Friday, 20 May 2016

20th May 1816: Distressed Stockport weavers appeal to the magistrate Rev Charles Prescot

To the Revd Charles Prescot

Revnd Sir

Actuated by the sentiments of Gratitude for the generous concern you have ever manifested towards the Interest of the laboring Class of this Town and neighbourhood, we venture on the behalf and at the urgent request of the weavers of Stockport to lay a list of the present Prices of a few Reeds now given by the Manufacturers, in order that Your worship may be a competent Judge of their deplorable State and improbability to pay the common demands of Rents, Ley or Taxes

List of the present Prices           List of the prices 1814 for the same fabric

100 Reed 6/4 Cambric 24 Yds – 10 [shillings]                   1.8.0
100 Reed 9/8 Gingham  – 8 [shillings]                   .19.0
90 Reed 9/8 Gingham          – 5 [shillings]           .16.0
72 Reed 4/4 Gingham          – 3 [shillings]           .12.0
72 Reed 4/4 Gingham          – 3 [shillings]           .12.0
60 Reed 6/4 [illegible]          – 7 [shillings] 6 [pence]   .16.0

Your wordship will here observe a tremendous reduction in the earnings of the industrious weaver. What may be the Cause of such Reduction is to the working body of the trade altogether insolvable. But at the same time it is conceived not to be impracticable but something might be done to ameliorate their distress, thro’ the medium and interference of the Magistrates of the manufacturing districts, praying that his Majesty's ministers would be pleased to put a Stop to the Exportation of Cotton Yarn and fix a Minimum for the price of labor. This is the only Suggestion we can lay down to relieve us upon a permanent Basis and as the Magistrate and principal Inhabitants of Bolton desire that this should be put in practice, we humbly humbly implore that your worship will take the same into your serious Consideration at this Period when Provisions are on the advance.

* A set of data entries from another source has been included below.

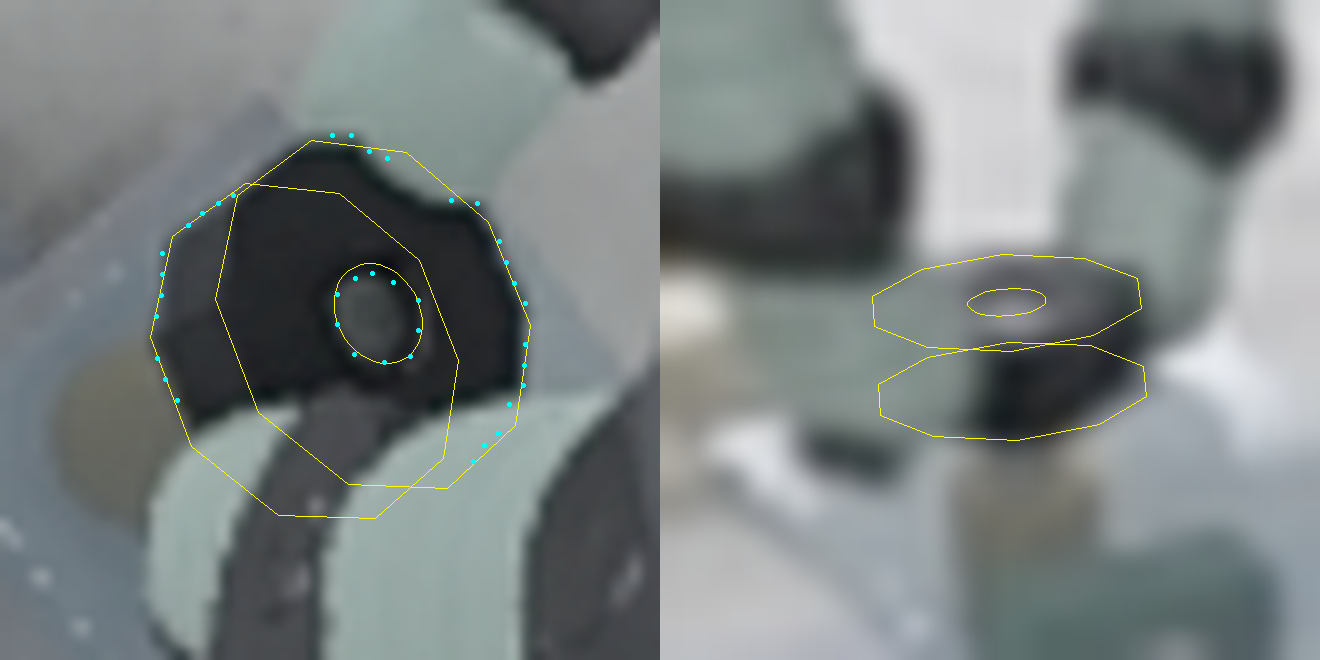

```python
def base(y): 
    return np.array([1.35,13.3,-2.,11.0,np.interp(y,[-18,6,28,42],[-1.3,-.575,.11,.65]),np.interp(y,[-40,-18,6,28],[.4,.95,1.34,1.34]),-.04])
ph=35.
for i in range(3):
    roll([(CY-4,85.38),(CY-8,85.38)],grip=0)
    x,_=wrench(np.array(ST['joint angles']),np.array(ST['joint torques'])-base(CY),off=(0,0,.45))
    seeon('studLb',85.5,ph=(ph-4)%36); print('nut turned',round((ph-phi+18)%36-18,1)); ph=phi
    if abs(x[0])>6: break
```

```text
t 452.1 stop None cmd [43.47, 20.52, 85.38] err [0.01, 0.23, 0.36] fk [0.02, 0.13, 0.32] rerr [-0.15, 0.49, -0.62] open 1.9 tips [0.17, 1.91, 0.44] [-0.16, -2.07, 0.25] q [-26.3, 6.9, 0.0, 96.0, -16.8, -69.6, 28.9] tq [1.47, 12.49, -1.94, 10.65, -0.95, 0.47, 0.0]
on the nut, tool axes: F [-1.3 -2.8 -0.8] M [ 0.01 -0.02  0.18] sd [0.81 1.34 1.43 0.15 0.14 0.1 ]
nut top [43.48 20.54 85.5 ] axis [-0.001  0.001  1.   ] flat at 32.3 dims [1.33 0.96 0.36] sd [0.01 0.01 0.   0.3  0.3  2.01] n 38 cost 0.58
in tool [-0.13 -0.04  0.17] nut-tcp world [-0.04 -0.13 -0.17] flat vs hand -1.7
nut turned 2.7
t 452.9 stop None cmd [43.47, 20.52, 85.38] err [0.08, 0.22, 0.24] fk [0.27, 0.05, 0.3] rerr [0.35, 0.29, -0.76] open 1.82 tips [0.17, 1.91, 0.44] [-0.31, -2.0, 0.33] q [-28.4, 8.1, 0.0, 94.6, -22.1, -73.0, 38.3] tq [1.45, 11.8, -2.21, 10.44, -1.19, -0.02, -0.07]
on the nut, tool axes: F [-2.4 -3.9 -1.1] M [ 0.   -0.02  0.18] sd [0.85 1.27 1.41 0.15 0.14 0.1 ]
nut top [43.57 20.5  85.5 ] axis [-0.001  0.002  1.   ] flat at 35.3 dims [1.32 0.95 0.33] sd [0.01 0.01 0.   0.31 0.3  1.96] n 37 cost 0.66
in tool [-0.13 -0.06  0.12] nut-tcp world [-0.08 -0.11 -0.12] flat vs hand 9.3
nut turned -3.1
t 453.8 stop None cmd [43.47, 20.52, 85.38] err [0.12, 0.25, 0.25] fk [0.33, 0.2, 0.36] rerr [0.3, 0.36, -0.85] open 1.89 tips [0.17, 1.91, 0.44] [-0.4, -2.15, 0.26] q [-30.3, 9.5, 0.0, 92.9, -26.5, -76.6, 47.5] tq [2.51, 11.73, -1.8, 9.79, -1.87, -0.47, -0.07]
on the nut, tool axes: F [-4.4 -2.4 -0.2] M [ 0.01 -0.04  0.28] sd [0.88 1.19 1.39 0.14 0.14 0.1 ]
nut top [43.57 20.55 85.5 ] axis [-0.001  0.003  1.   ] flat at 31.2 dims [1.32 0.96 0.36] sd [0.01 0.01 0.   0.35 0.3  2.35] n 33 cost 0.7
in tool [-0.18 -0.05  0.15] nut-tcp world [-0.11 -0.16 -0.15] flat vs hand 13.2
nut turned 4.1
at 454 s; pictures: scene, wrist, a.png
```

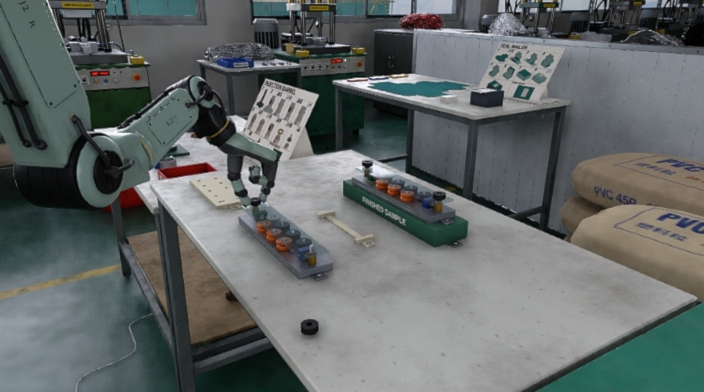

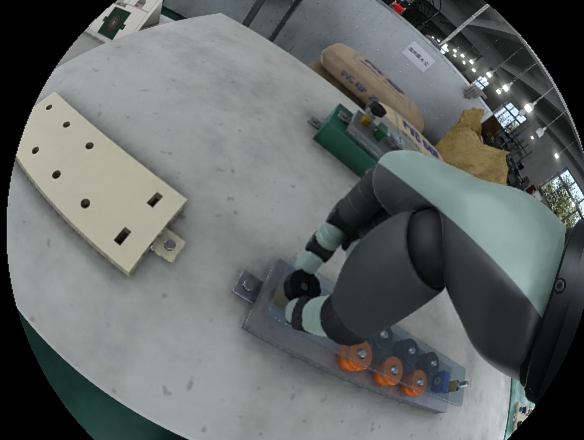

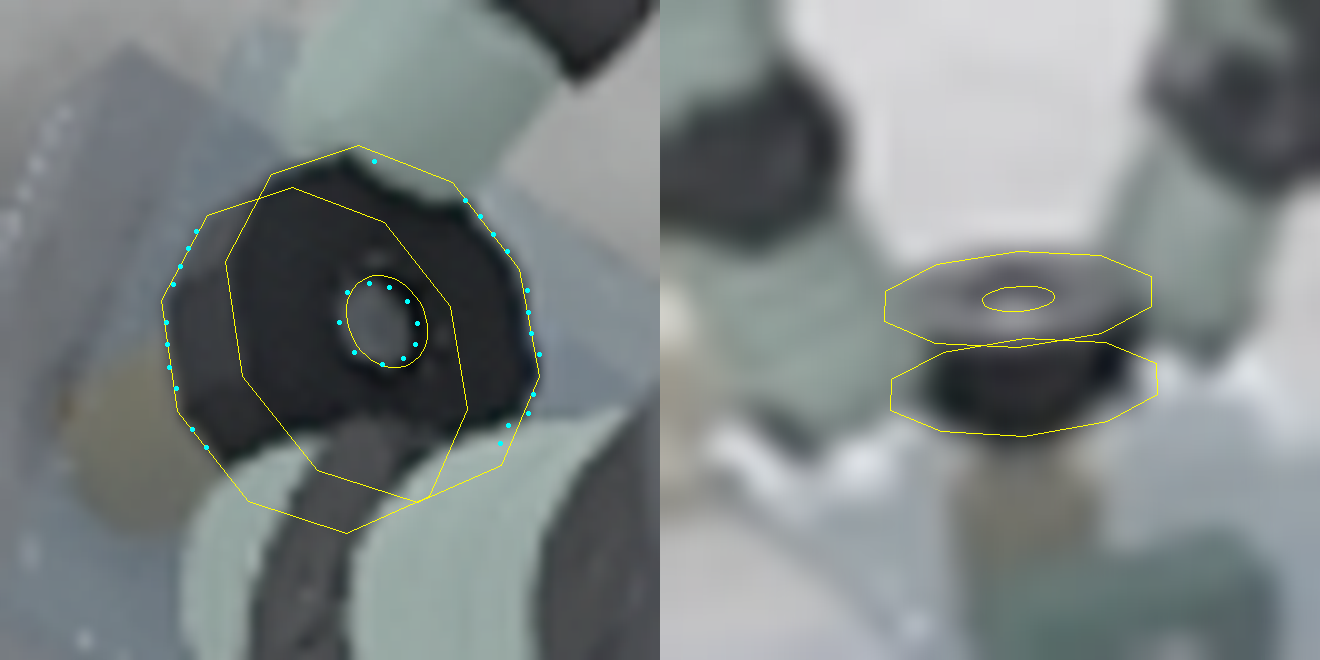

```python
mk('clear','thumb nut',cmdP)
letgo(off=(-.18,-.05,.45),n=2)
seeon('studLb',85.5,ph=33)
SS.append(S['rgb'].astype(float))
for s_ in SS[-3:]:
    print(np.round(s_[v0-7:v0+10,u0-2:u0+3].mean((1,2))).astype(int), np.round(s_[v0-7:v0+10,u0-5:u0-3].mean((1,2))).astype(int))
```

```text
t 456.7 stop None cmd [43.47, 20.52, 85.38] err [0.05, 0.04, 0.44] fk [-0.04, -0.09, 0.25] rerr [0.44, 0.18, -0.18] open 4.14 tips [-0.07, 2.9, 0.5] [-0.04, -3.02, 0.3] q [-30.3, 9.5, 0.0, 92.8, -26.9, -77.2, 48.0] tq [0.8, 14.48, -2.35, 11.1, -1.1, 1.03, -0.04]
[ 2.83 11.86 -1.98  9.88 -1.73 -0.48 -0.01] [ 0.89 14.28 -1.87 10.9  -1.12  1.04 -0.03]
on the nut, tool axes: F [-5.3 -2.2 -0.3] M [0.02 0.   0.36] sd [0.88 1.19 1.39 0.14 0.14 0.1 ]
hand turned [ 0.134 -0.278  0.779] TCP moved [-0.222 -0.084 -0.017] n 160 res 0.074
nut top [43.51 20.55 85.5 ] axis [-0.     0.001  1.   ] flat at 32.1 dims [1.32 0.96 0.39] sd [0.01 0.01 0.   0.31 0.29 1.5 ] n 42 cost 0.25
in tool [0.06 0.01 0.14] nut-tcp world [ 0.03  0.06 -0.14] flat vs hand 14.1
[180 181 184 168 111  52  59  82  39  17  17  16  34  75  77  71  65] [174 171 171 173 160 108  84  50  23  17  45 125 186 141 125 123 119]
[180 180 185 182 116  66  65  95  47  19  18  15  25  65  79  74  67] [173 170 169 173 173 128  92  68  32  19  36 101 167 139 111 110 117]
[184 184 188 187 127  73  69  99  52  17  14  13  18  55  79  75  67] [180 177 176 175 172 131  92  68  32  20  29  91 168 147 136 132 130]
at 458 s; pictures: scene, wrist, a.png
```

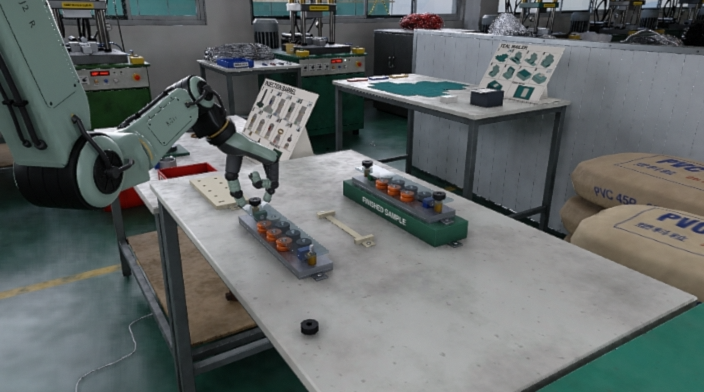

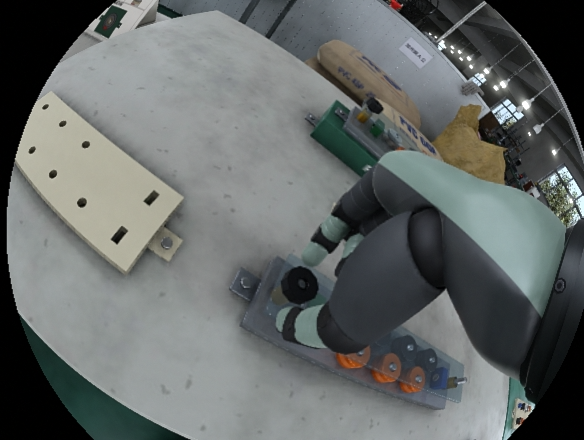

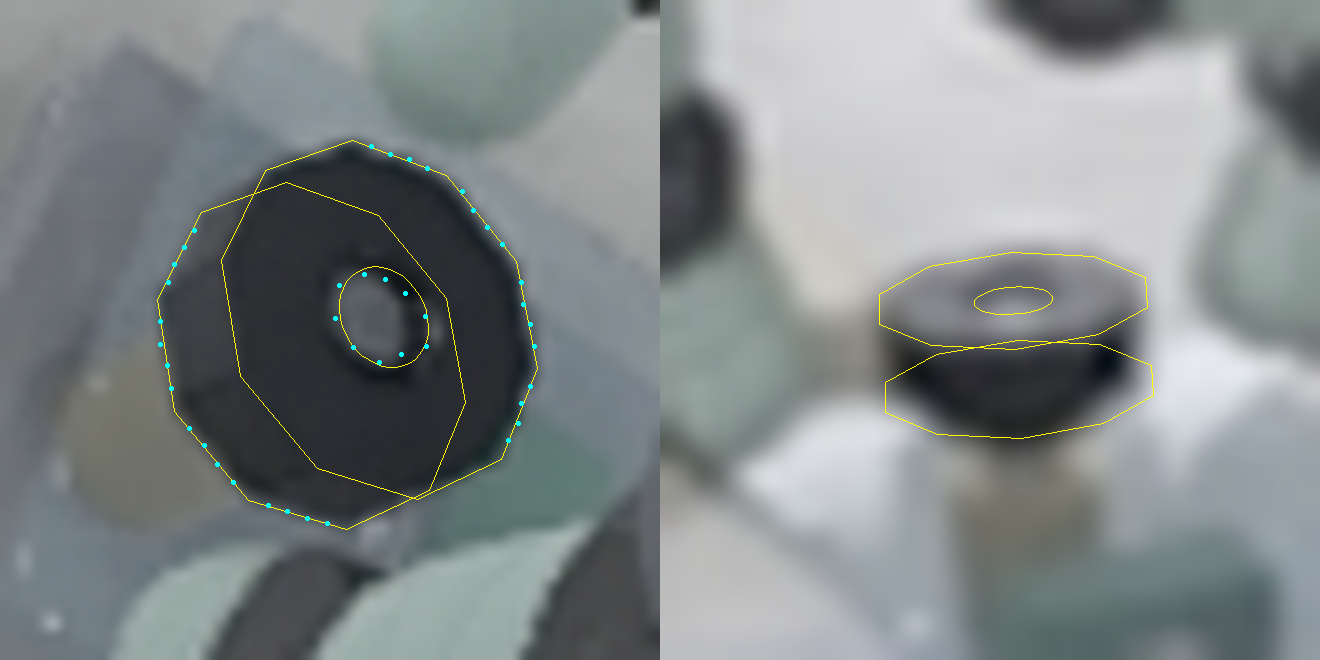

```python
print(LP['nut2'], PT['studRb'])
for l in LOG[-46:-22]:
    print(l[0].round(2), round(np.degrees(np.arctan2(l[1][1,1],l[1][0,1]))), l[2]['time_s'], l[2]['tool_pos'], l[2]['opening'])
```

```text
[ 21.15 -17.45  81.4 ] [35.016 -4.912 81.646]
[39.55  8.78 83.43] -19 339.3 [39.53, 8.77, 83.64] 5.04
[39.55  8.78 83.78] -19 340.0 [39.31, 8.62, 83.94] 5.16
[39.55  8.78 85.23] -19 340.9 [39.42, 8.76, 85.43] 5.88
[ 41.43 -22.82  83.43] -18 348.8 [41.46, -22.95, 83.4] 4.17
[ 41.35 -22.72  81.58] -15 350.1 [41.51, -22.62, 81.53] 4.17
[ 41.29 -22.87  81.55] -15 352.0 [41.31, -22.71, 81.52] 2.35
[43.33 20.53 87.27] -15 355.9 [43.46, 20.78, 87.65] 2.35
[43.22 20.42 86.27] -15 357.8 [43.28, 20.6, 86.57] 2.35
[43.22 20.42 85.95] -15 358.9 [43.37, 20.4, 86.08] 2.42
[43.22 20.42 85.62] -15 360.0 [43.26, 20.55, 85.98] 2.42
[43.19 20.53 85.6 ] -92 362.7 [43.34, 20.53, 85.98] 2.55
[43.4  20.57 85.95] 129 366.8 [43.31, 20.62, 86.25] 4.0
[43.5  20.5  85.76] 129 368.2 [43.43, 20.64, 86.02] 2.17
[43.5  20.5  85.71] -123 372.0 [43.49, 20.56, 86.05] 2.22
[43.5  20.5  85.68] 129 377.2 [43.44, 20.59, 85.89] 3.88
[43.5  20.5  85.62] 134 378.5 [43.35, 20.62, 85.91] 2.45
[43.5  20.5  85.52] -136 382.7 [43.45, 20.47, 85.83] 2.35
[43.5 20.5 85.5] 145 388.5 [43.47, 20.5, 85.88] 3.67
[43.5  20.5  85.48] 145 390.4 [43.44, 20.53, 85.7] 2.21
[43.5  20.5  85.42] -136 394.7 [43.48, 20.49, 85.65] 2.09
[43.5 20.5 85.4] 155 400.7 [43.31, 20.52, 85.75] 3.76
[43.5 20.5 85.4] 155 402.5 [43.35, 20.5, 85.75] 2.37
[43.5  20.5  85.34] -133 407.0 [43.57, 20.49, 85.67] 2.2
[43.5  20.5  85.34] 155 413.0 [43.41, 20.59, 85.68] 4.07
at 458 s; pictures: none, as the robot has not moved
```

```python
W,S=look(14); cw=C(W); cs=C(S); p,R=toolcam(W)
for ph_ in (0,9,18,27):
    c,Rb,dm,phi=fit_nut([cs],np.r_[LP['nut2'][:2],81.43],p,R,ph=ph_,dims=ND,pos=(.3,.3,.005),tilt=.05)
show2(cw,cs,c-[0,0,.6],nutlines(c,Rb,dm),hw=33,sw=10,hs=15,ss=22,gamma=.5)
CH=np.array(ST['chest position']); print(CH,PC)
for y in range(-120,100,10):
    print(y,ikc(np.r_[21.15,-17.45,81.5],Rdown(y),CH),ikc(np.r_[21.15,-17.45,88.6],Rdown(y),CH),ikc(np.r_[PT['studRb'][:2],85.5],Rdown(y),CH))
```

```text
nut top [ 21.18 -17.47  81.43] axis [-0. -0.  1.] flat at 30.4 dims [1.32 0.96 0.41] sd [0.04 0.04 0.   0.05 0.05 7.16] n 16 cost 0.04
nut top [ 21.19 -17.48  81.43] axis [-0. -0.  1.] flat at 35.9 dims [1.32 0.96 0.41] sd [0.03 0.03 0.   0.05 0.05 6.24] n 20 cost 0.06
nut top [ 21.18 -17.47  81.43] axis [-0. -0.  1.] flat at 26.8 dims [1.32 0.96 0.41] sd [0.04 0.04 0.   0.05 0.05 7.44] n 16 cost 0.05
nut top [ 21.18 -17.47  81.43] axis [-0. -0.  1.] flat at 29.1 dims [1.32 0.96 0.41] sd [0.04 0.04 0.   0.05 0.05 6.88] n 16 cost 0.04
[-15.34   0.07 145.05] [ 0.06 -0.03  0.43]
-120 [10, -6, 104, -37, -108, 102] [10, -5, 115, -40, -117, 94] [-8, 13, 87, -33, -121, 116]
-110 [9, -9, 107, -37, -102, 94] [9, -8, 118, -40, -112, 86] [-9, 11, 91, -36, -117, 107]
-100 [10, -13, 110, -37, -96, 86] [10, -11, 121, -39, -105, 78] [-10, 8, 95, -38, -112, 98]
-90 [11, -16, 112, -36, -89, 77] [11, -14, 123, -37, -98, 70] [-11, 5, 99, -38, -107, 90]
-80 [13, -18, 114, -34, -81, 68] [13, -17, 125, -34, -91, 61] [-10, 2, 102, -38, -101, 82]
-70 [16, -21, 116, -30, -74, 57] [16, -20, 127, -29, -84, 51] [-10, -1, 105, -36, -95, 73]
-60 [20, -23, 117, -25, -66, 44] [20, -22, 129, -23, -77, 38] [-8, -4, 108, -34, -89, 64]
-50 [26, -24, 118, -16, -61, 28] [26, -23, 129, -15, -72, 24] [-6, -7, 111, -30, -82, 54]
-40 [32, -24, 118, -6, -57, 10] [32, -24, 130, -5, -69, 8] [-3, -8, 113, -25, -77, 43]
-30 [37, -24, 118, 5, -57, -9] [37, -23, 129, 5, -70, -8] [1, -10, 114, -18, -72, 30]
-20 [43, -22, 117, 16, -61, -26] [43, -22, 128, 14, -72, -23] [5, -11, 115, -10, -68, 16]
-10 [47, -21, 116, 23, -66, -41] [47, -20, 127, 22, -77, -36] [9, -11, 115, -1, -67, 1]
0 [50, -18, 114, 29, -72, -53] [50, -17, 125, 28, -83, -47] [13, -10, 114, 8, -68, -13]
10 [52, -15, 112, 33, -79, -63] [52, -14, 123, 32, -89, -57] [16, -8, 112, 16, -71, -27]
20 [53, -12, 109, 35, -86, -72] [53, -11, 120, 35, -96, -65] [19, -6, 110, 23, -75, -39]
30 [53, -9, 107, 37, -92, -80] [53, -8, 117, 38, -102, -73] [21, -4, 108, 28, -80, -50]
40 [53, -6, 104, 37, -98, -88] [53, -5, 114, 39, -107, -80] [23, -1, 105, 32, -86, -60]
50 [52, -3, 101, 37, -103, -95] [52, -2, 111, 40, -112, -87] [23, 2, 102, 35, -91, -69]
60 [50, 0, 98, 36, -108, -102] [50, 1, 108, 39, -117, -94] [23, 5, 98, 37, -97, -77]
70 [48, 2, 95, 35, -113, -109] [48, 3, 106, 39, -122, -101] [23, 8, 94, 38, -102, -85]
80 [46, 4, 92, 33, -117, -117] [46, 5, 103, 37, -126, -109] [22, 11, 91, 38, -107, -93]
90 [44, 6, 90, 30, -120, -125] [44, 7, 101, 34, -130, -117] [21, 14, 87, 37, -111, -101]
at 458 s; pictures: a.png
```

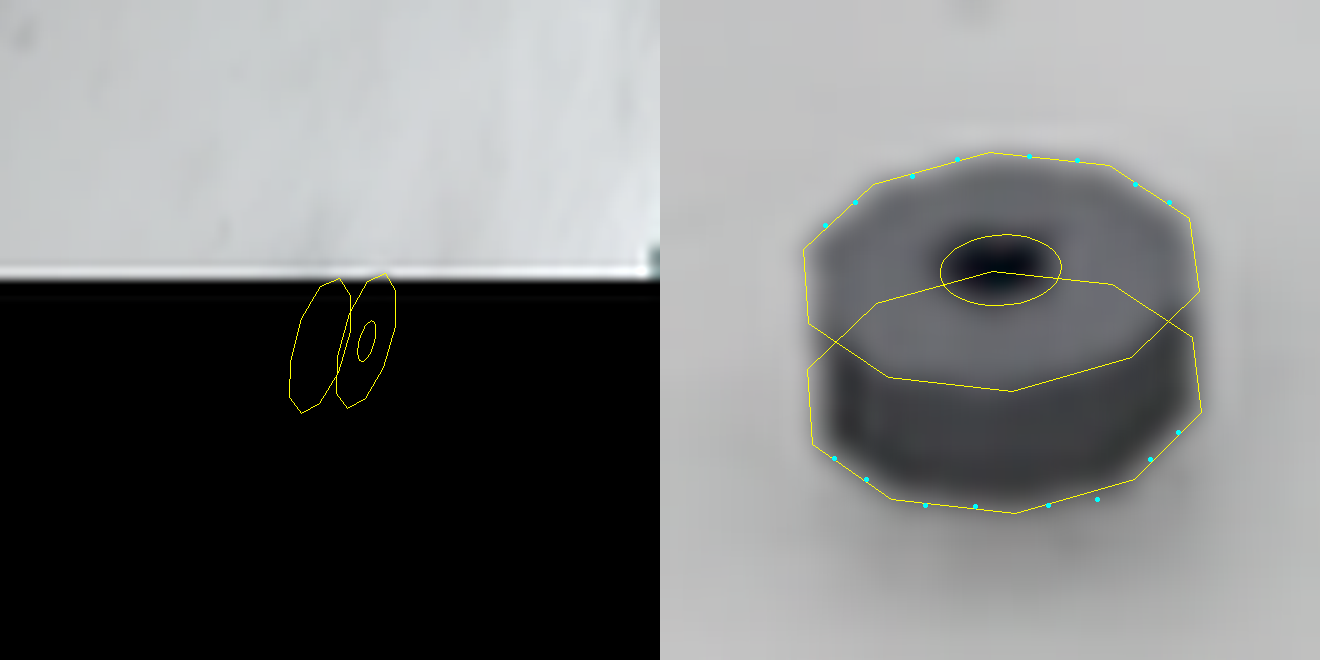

Now to shew you what the weavers can earn the 100 Reed 6/4 Cambric is considered to be a sufficient quantity of labour for 8 days. Then the Journeyman has 3d to pay out of every shilling he earns for winding, Loom-Room &c which will reduce his earnings to Eleven-pence farthing per day—This will be but a small Sum for a Man that has a family of 3 or 4 Children to subsist on - therefore necessity will compel him to seek for parochial relief which will fall very heavy on the Land-Owners and principal Inhabitants.

Convinced of the practicality with which you have attended to their former applications they have to beg you to accept their grateful thanks for past favors with the Assuance of their highest Esteem

We remain your worship’s most
obedient & humble Servants
Joseph Sherwin
Simon Lilley

Signed on behalf of
the Cotton-Weavers
of Stockport May
20th 1816.—

This letter can be found at HO 42/150.